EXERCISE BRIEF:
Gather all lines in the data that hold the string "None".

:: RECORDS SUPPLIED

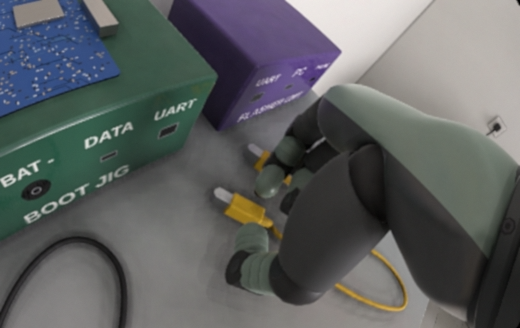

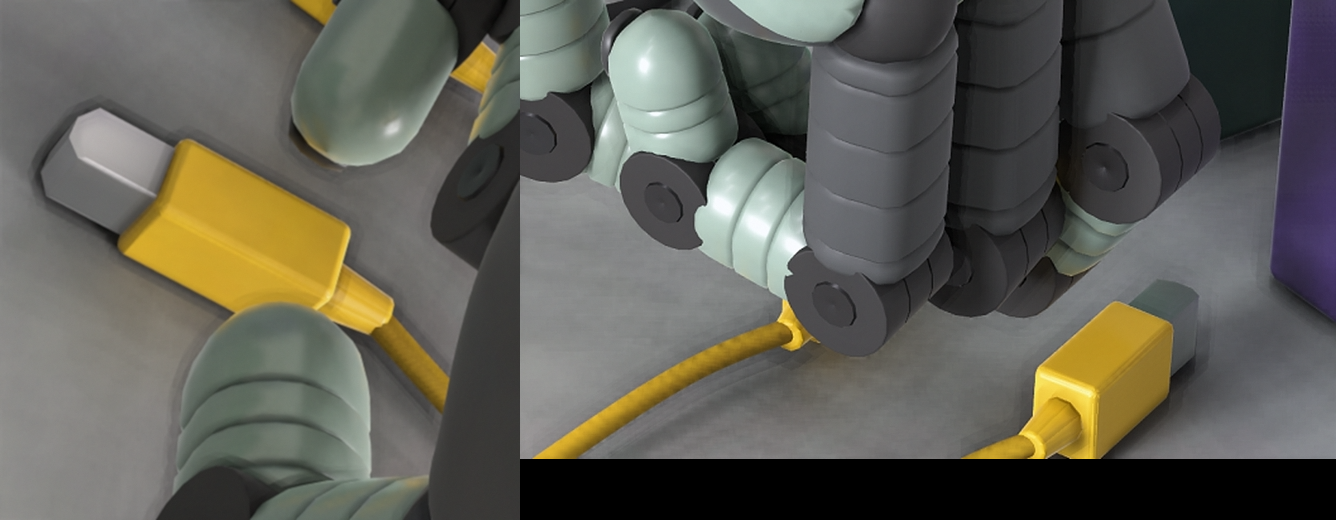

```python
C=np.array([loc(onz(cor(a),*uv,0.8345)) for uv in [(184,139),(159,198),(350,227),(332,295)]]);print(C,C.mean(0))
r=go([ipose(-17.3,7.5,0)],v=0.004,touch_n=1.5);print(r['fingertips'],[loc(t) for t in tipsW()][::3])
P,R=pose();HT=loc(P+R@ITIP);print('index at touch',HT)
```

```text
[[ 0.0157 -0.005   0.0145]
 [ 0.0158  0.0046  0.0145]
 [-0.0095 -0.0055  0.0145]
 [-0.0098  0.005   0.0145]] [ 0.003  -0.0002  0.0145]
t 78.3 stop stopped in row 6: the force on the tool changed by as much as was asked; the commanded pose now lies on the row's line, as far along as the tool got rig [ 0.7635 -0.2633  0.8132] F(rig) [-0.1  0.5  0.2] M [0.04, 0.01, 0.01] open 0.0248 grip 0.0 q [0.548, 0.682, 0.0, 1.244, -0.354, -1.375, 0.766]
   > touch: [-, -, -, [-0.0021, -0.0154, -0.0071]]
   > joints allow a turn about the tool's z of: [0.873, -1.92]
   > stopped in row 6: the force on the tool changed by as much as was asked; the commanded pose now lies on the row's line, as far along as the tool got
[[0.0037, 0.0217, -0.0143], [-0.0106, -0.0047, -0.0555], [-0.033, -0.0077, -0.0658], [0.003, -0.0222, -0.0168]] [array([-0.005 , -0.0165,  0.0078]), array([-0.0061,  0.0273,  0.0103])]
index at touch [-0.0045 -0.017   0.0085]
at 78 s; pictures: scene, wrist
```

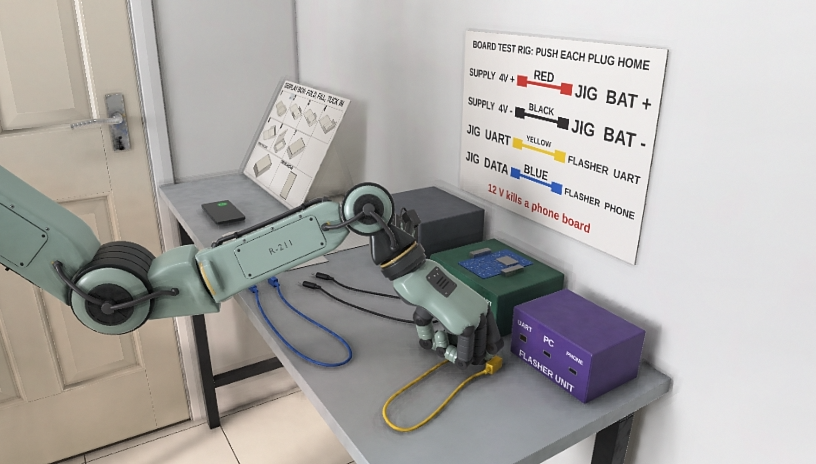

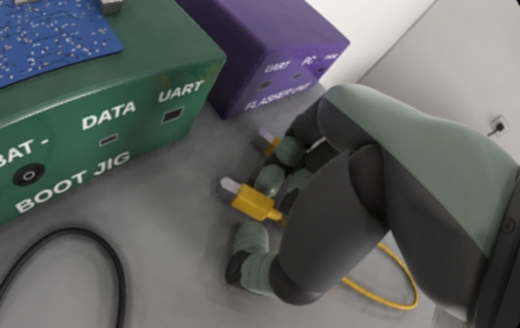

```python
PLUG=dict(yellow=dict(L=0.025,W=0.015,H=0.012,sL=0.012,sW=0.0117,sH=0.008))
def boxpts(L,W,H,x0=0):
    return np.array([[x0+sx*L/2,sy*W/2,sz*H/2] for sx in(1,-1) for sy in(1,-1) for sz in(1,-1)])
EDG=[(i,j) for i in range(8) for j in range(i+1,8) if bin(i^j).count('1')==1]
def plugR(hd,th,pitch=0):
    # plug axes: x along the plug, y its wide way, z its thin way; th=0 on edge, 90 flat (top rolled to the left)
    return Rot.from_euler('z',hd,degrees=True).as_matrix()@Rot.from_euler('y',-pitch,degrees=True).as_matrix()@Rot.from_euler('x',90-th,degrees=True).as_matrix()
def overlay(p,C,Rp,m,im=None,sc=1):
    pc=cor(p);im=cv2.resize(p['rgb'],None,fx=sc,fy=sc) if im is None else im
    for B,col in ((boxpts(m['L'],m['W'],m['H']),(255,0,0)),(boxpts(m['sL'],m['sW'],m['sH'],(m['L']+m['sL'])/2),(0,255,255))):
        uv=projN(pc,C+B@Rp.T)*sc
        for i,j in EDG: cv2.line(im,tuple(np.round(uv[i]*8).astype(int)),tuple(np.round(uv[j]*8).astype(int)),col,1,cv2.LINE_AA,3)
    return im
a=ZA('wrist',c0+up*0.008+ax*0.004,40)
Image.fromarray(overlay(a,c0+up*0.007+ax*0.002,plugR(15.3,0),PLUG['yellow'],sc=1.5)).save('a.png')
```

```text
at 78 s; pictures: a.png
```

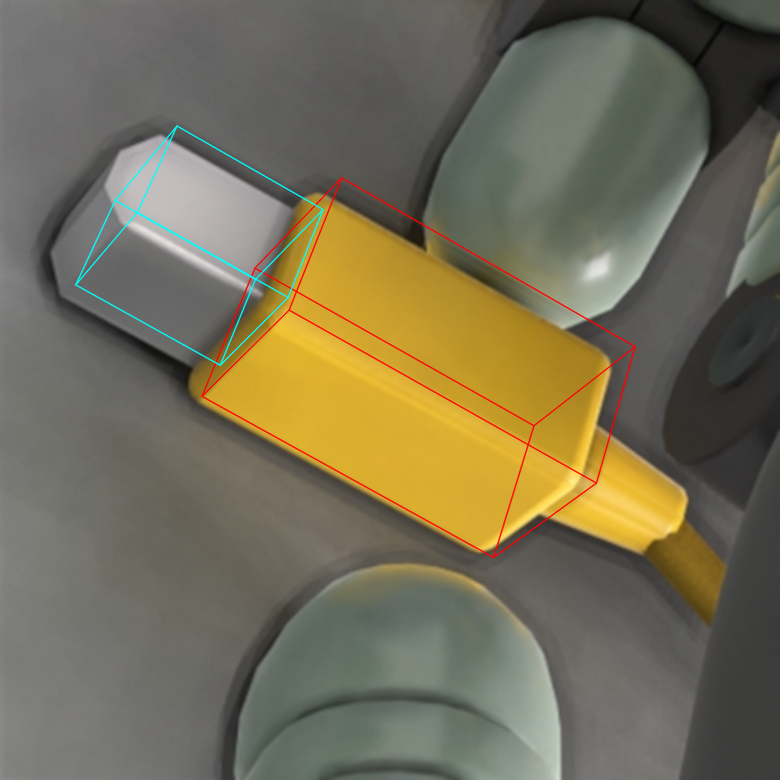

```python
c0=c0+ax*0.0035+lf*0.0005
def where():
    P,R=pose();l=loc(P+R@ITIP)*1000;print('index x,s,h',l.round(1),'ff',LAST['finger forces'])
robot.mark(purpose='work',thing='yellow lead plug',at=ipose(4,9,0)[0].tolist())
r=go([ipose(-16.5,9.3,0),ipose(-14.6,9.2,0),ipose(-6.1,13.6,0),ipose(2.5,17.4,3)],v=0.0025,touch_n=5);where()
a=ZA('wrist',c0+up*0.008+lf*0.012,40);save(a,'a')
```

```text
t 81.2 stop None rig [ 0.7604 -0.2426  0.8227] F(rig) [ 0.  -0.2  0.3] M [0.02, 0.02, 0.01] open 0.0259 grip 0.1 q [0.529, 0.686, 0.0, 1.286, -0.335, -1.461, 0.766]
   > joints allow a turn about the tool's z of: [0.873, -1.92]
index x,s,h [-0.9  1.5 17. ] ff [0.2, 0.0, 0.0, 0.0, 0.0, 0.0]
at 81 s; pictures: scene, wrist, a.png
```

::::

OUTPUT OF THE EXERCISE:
def overlay(p,C,Rp,m,im=None,sc=1):
    pc=cor(p);im=cv2.resize(p['rgb'],None,fx=sc,fy=sc) if im is None else im
t 81.2 stop None rig [ 0.7604 -0.2426  0.8227] F(rig) [ 0.  -0.2  0.3] M [0.02, 0.02, 0.01] open 0.0259 grip 0.1 q [0.529, 0.686, 0.0, 1.286, -0.335, -1.461, 0.766]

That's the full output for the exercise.